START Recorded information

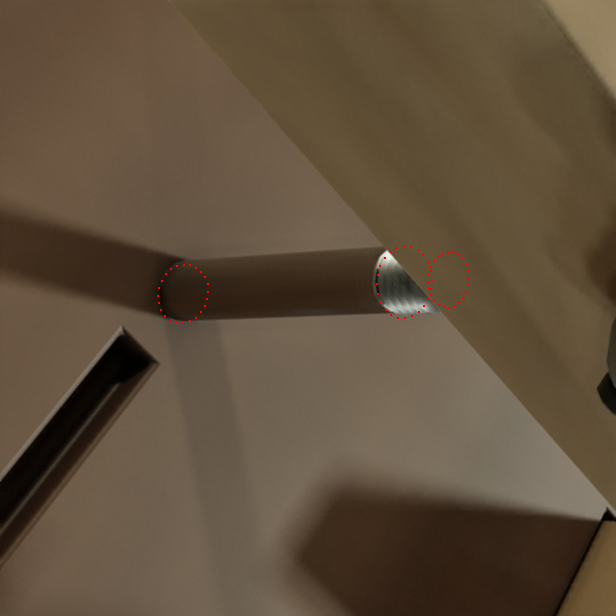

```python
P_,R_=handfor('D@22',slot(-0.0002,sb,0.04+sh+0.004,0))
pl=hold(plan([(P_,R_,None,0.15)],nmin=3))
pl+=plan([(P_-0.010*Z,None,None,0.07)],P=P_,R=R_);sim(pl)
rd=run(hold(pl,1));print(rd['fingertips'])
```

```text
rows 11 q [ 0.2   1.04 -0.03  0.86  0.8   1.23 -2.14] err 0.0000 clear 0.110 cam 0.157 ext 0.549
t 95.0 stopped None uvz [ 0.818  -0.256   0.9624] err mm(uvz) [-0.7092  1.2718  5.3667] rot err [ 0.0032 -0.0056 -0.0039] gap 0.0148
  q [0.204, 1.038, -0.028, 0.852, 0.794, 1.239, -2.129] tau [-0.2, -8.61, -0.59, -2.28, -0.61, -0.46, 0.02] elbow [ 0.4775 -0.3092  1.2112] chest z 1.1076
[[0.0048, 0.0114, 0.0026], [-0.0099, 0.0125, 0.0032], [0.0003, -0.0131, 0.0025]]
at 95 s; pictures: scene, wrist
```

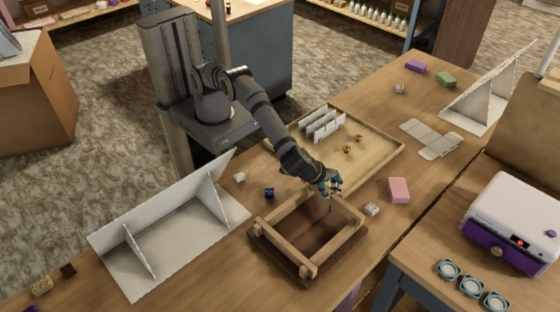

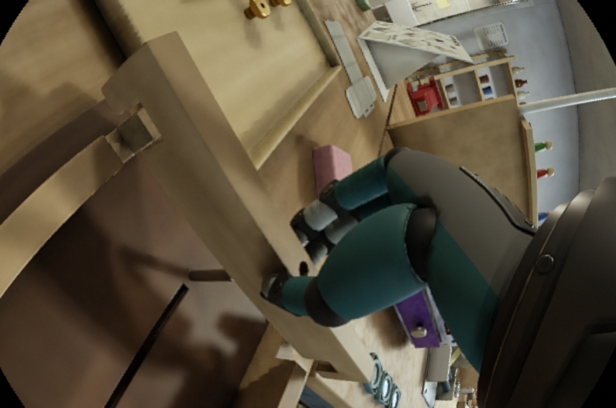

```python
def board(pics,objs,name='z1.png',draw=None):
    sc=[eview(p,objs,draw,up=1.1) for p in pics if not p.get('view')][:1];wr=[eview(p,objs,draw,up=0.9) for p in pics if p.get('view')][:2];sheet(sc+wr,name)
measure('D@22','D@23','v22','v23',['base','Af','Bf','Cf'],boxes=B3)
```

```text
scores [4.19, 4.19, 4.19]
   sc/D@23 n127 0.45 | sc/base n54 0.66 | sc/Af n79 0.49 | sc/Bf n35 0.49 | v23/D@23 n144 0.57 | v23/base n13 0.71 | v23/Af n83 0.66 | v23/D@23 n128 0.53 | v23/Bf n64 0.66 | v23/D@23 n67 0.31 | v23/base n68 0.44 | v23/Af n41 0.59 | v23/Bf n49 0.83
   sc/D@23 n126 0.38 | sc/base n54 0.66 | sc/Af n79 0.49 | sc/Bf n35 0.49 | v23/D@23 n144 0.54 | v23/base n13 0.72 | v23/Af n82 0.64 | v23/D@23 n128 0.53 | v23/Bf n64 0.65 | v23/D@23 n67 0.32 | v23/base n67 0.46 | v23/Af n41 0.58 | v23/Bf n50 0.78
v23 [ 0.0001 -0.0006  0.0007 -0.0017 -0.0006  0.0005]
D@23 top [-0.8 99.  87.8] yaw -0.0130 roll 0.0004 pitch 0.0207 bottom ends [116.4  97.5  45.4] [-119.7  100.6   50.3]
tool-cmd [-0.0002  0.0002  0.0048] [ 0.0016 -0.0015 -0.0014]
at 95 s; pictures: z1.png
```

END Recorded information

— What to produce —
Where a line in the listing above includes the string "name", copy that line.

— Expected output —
def board(pics,objs,name='z1.png',draw=None):
    sc=[eview(p,objs,draw,up=1.1) for p in pics if not p.get('view')][:1];wr=[eview(p,objs,draw,up=0.9) for p in pics if p.get('view')][:2];sheet(sc+wr,name)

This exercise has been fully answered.